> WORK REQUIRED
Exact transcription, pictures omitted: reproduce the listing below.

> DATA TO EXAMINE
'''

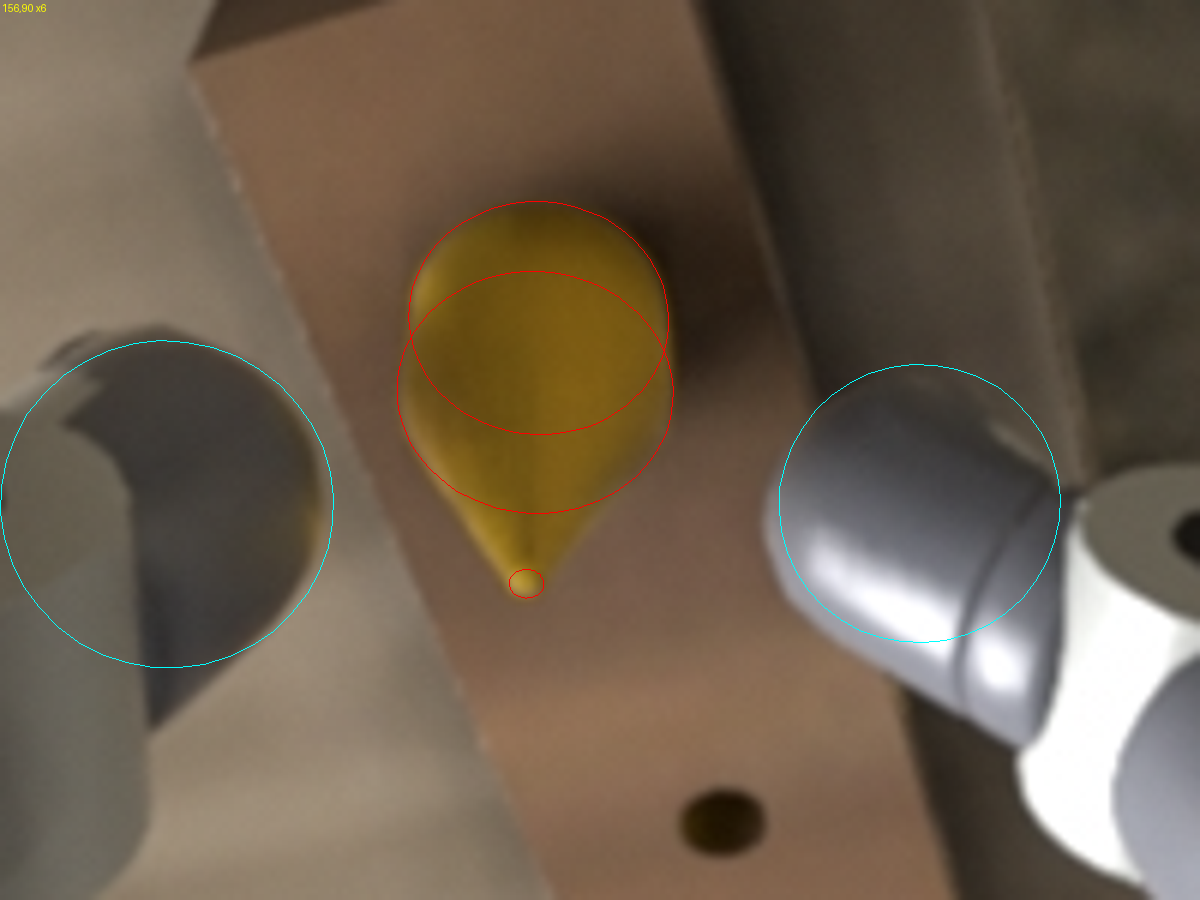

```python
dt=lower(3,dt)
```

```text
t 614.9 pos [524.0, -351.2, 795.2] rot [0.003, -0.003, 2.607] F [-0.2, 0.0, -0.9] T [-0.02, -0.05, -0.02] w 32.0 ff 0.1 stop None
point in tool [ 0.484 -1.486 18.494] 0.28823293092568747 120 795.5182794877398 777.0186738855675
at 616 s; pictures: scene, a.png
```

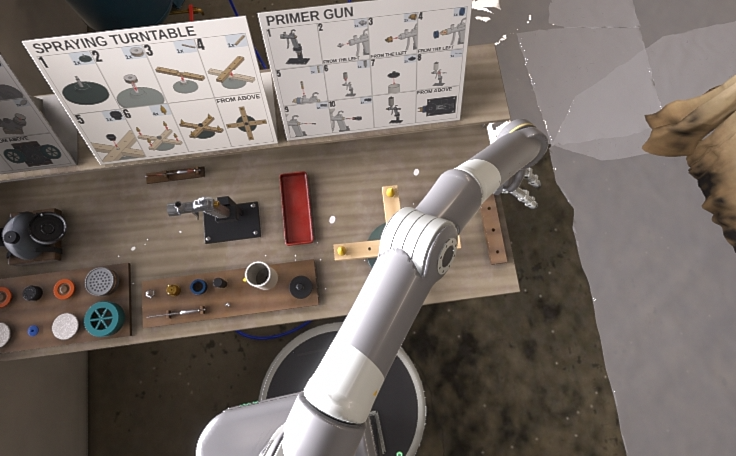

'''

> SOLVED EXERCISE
```python
dt=lower(3,dt)
```

```text
t 614.9 pos [524.0, -351.2, 795.2] rot [0.003, -0.003, 2.607] F [-0.2, 0.0, -0.9] T [-0.02, -0.05, -0.02] w 32.0 ff 0.1 stop None
point in tool [ 0.484 -1.486 18.494] 0.28823293092568747 120 795.5182794877398 777.0186738855675
at 616 s; pictures: scene, a.png
```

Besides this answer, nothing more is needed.